Main image of article Weekend Roundup: Google Cardboard, Microsoft's Mobile Failure, OpenAI

You did it! You made it to the weekend! Before you log off your machine and spend the next 48 hours playing “Death Stranding” (it’s weird… really weird), let’s check out some of the tech news this week you might have missed.

Google Cardboard Sent Off to the (Open Source) Farm

Back in 2014, a bunch of Google engineers came up with a fascinating concept: Why not build a virtual reality (VR) headset out of literally the cheapest materials possible?
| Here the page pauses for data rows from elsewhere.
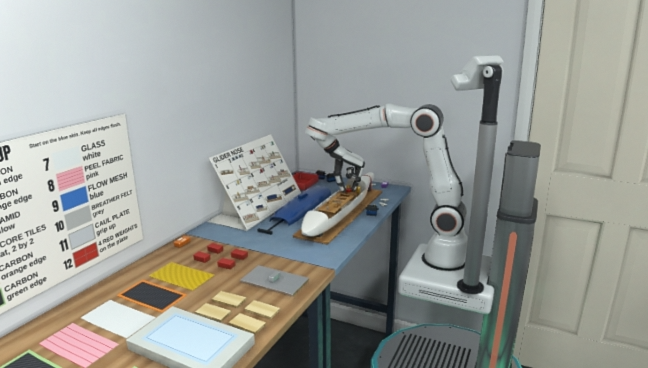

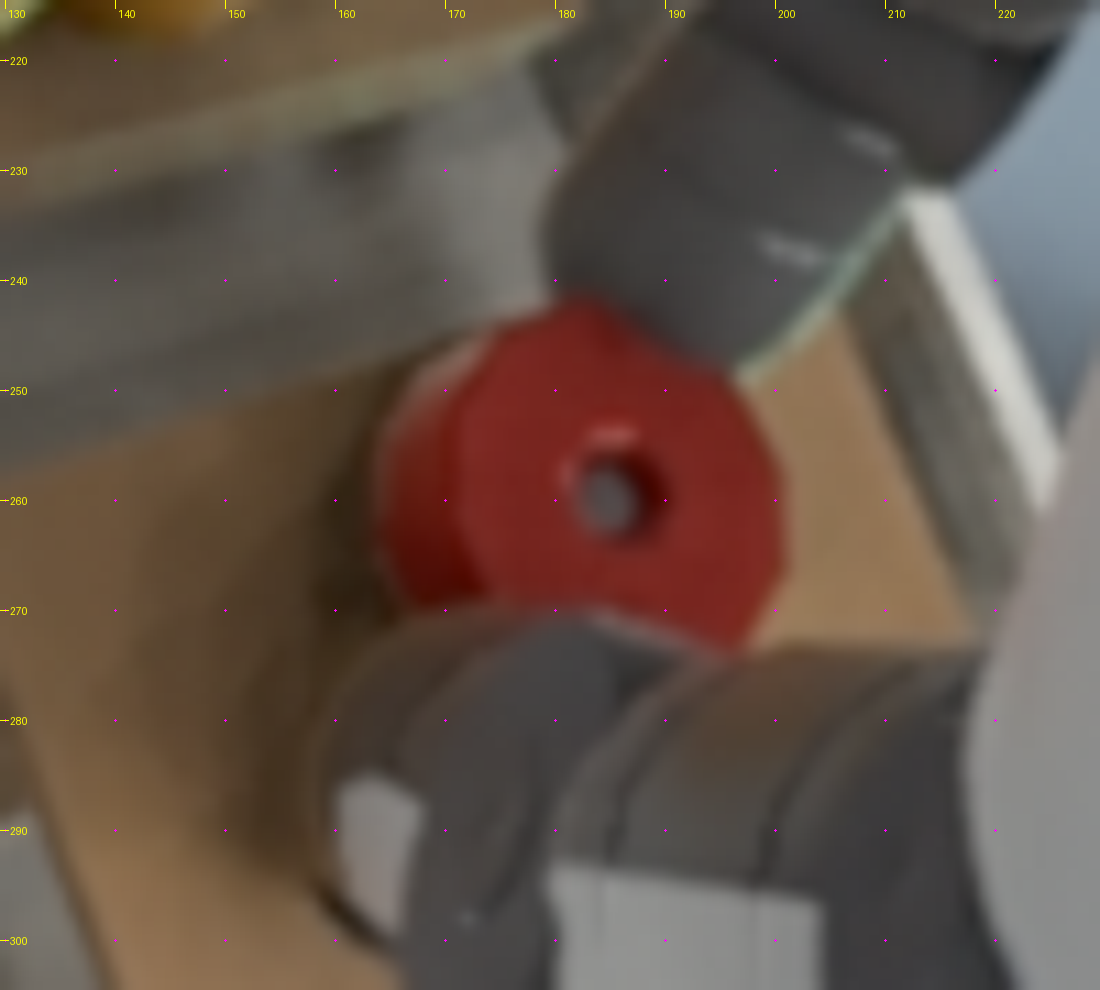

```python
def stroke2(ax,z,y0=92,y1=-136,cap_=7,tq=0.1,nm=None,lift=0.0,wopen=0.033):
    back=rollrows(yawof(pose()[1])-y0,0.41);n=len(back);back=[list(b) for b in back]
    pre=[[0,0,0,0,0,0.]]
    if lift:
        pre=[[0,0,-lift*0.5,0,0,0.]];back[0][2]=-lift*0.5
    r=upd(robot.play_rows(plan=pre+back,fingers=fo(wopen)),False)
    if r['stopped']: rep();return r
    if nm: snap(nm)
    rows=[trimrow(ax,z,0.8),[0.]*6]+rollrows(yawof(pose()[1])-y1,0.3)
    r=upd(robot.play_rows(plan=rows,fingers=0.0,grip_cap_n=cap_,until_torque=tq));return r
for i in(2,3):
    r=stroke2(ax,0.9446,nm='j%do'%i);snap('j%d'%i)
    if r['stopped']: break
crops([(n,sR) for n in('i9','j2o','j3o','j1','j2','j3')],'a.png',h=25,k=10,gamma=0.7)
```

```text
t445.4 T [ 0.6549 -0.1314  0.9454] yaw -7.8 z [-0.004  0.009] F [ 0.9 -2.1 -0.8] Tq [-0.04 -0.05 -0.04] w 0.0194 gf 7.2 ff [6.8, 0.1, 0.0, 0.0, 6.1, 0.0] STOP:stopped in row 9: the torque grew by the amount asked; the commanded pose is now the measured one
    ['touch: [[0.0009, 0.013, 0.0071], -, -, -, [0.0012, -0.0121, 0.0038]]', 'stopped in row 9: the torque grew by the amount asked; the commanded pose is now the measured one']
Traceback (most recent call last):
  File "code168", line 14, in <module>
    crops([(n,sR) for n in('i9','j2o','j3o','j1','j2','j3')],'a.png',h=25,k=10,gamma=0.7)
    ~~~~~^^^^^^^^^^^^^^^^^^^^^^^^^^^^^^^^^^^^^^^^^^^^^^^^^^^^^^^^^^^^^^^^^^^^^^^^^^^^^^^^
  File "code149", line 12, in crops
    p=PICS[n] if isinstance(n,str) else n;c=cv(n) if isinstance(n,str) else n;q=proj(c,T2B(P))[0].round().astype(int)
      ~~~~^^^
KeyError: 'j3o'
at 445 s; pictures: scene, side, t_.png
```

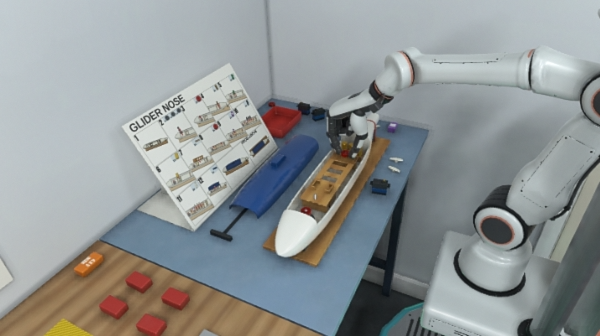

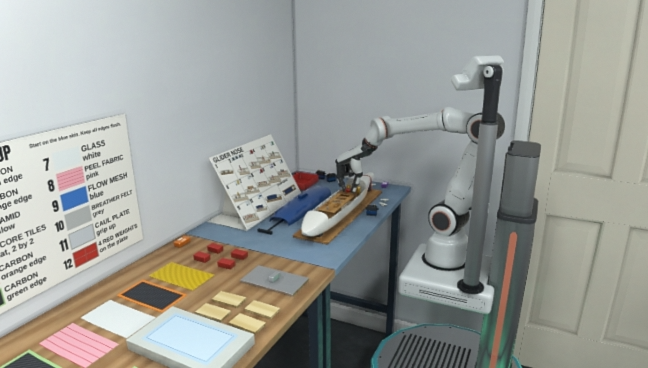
The result was Google Cardboard, which for a shining moment seemed like it would truly bring VR to the masses. You didn’t even need to buy one of the cardboard “devices” from Google; with a set of easy-to-follow instructions, you could build one yourself.

However, Google Cardboard had a drawback that ultimately doomed it as a product. Since it was only a cardboard holder for your smartphone (along with a pair of lenses that made the content on your smartphone’s screen seem 3D and immersive), there was a lack of control; you could watch video, but couldn’t play games or really engage with a VR app.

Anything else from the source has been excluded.